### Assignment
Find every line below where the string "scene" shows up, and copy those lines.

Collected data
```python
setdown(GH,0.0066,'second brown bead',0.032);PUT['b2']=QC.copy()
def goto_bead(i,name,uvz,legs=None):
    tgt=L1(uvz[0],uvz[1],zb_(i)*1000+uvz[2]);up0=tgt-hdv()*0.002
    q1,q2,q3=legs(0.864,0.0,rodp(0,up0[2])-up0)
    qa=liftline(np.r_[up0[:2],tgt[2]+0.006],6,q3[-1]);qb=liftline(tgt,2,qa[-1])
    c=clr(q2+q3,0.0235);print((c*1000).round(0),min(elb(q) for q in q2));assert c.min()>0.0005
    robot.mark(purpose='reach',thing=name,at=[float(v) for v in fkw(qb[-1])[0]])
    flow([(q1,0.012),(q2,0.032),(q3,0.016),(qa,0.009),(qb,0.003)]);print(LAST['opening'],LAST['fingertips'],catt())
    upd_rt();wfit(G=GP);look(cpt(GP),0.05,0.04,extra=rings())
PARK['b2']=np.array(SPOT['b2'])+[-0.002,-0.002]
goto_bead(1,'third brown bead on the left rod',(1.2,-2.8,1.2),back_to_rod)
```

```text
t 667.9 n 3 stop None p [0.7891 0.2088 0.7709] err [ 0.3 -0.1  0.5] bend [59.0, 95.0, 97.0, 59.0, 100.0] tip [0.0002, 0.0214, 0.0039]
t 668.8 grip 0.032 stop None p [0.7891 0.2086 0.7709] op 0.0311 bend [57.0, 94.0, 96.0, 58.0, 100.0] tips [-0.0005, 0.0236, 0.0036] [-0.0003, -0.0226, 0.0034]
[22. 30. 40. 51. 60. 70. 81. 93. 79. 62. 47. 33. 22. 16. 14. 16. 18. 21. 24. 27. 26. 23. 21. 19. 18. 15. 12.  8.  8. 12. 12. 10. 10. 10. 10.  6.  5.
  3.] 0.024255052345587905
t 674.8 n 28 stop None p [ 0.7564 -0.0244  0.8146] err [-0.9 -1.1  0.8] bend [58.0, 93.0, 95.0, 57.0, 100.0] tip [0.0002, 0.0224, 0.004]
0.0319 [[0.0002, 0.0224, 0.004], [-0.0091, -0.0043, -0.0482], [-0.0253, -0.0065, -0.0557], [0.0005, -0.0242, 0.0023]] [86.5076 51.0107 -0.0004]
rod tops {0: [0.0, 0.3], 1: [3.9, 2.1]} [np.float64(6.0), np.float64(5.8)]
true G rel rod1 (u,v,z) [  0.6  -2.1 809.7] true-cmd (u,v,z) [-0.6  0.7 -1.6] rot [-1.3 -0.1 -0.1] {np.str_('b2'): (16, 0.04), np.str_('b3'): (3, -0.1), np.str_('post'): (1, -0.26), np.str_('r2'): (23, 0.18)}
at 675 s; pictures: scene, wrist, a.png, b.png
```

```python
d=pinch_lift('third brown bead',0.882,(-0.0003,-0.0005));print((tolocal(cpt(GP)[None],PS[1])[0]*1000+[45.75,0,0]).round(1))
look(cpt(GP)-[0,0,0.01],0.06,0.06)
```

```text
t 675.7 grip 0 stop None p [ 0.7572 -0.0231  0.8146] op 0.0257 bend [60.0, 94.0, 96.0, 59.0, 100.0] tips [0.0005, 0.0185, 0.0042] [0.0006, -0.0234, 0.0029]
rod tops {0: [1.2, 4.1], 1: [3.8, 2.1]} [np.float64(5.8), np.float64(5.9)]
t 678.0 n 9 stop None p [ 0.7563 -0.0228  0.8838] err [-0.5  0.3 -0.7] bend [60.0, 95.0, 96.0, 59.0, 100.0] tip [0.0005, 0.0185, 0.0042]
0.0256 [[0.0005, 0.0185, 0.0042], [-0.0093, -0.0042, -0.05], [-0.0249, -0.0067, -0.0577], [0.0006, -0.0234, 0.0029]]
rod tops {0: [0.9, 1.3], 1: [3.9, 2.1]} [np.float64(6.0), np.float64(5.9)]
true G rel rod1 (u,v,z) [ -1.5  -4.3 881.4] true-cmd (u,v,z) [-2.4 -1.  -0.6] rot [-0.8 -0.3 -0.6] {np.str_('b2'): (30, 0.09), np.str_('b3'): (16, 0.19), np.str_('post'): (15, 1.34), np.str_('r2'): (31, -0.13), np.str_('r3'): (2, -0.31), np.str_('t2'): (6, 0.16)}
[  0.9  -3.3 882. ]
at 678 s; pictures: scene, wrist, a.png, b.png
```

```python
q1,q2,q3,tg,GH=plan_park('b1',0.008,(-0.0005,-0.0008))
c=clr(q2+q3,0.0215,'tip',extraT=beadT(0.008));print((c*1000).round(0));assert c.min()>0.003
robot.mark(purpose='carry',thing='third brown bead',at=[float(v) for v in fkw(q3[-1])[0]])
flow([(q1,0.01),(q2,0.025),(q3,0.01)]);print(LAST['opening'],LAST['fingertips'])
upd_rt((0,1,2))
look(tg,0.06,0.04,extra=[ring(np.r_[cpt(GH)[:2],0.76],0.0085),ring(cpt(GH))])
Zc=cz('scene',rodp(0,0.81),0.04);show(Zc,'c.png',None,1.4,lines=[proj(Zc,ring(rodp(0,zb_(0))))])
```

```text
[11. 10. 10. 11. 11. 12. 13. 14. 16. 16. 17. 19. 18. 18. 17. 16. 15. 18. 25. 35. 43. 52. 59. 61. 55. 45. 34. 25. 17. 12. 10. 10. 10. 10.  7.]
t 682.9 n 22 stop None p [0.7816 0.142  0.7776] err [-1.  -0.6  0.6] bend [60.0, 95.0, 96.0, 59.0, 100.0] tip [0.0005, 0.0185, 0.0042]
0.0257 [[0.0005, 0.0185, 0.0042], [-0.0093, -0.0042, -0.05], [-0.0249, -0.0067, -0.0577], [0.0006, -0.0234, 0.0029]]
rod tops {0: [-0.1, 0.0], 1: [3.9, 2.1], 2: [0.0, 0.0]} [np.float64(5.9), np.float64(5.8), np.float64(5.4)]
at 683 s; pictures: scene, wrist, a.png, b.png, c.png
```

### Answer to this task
at 675 s; pictures: scene, wrist, a.png, b.png
at 678 s; pictures: scene, wrist, a.png, b.png
Zc=cz('scene',rodp(0,0.81),0.04);show(Zc,'c.png',None,1.4,lines=[proj(Zc,ring(rodp(0,zb_(0))))])
at 683 s; pictures: scene, wrist, a.png, b.png, c.png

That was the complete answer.